The National Health Minister Aaron Motsoaledi recently acknowledged that the South African government will not be able to meet its target of providing ARV treatment to 80 percent of HIV-infected people by 2011. Responding to the crisis, the national government has pledged an extra 900 million rands (US$ 120 million) to buy more ARVs to prevent clinics from running out before next April.
But the Treatment Action Campaign says the money isn’t enough to avert deaths and that “bureaucracy” is slowing the delivery of the funds. Either many clinics have already run out of drugs, say the activists, or nurses continue to ration pills fearing “stock outs” in the near future.
In late 2008 and early 2009, ARV shortages swept the Free State, with the South African HIV Clinicians Society estimating that at least 30 people in the province were dying every day because of a lack of essential medication. Now there are fears that history is repeating itself.
"The damage [caused by] these shutdowns is absolutely phenomenal. People die,” says Professor Francois Venter, president of the society.
“People are being told to wait until next year for drugs -- until the beginning of the financial year in April (2010). This will be much too late for many of them. Many are going to die of AIDS-related illnesses,” Mokhalipi told VOA.
The Free State government is ignoring the unfolding tragedy, says patient advocate Mokhalipi. He says in recent months he sent six letters to the province’s health minister, Sisi Mabe, appealing for help, but they remain unanswered.

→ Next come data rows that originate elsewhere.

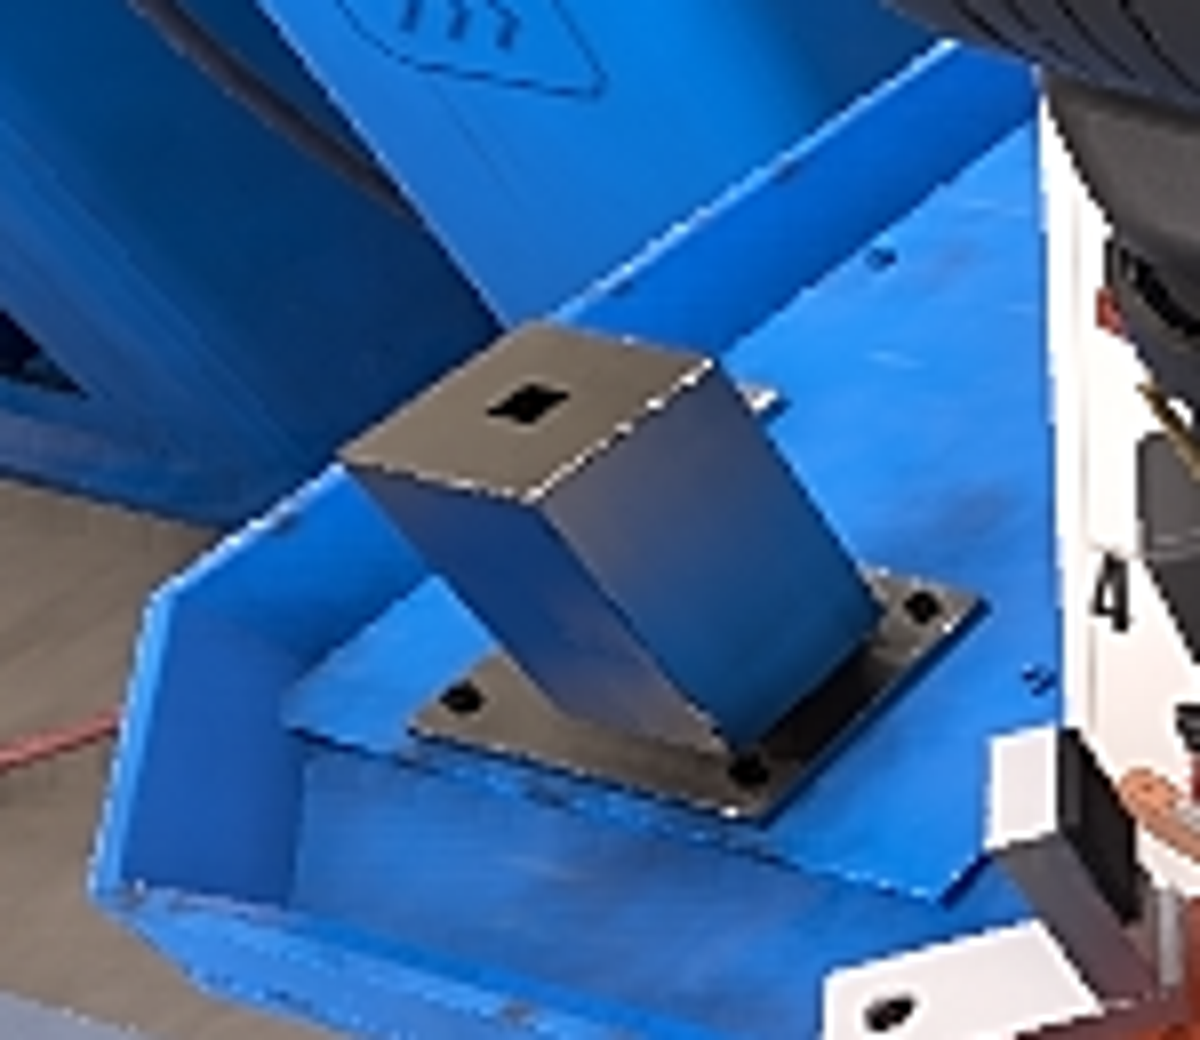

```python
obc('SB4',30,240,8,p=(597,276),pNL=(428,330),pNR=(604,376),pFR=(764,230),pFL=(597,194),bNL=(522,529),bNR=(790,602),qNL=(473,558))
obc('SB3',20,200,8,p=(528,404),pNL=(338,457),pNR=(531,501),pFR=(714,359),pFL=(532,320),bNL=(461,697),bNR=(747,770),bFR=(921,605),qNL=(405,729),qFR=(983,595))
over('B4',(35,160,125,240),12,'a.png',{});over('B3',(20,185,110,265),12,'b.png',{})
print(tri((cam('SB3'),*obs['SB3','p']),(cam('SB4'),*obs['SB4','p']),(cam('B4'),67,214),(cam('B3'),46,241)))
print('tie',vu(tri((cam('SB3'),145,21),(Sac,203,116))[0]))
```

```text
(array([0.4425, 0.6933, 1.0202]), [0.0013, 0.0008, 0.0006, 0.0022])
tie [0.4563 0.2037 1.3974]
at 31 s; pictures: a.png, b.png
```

Mokhalipi says the minister answered a seventh letter after she became aware that the TAC had complained to her boss, provincial premier Ace Magashule.
Mabe then met with the activists, but Mokhalipi says she refused to answer questions about the crisis, demanding “written queries,” to which she has not yet responded.

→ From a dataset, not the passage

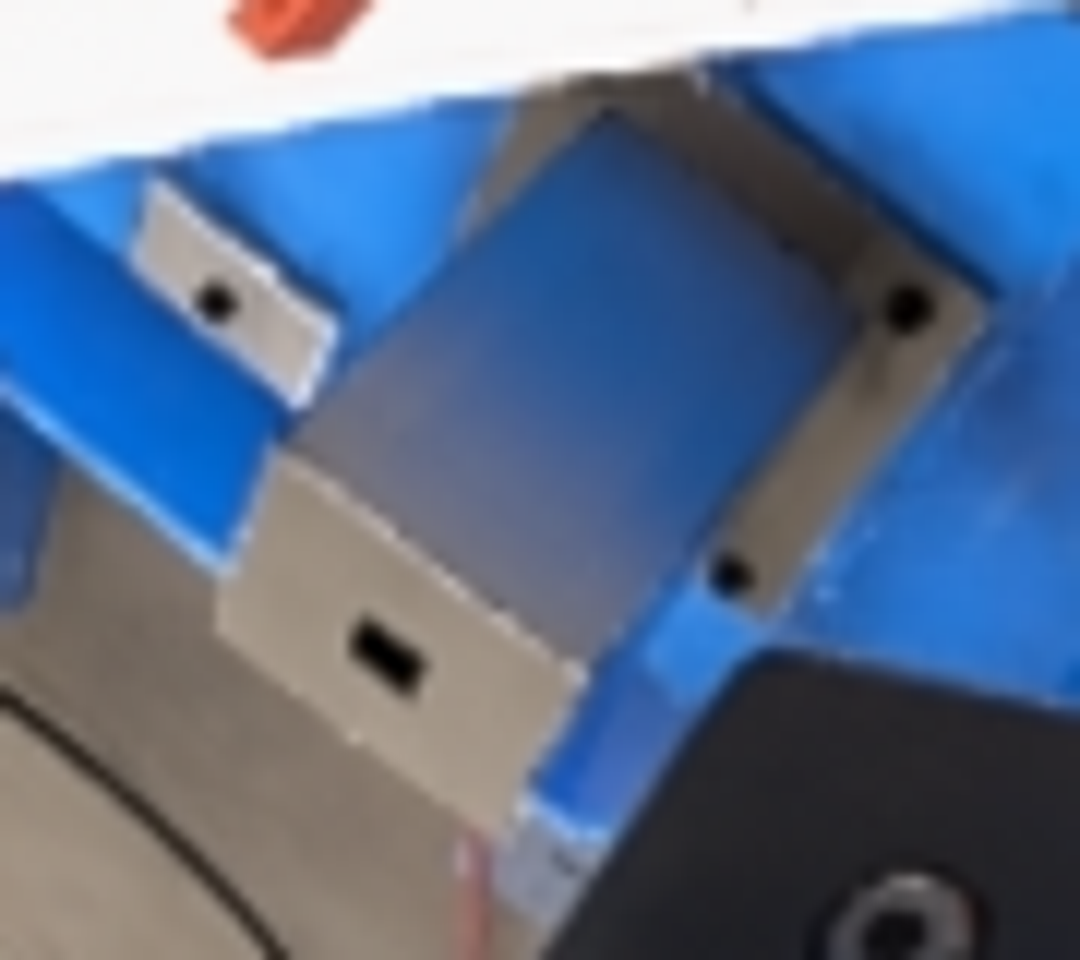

“It all started a few months back when the TAC exposed the fact that the Free State provincial authorities were failing to put people on treatment, as required by law, and that people were therefore dying. From that time on, they have hated us, because they say we made them look bad,” says Mokhalipi. “But actually they made themselves look bad, through poor planning and misuse of money that was meant to be used to treat sick HIV-positive people.”

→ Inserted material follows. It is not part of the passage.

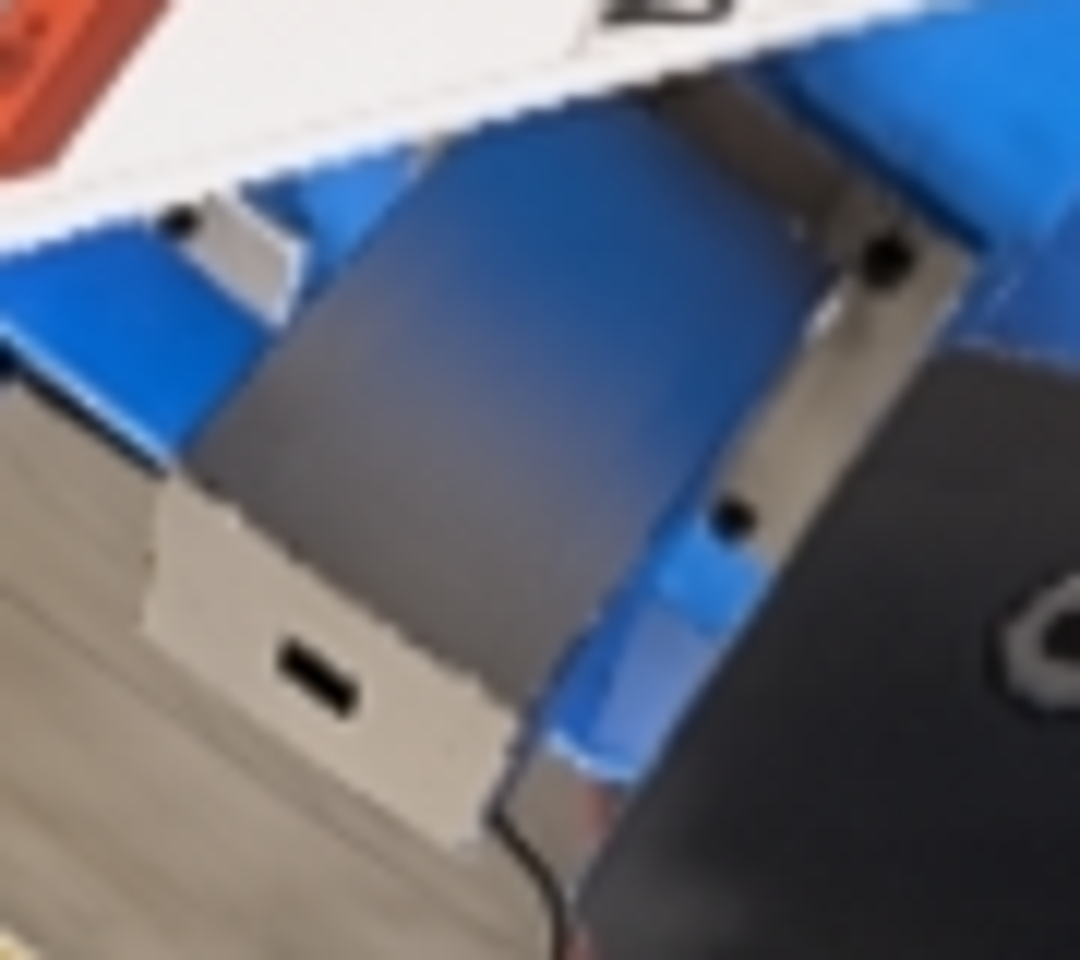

The TAC has expressed respect for the National Health Minister Motsoaledi. It has appealed to him to replace ineffective staff inside his provincial health departments through wants the government to assume responsiblity for providing ARVs in the crisis-wracked provinces like the Free State.
Consequences of failure
Thabo Nkwe says the HIV drug shortages, even if resolved “right this minute,” could potentially hurt South Africa’s response to the HIV/AIDS epidemic “for years to come.”
“When people don’t get drugs, and they die, other HIV-infected people say, ‘Why should we test ourselves for HIV if we are going to die anyway?’ And so the disease spreads and spreads,” he says.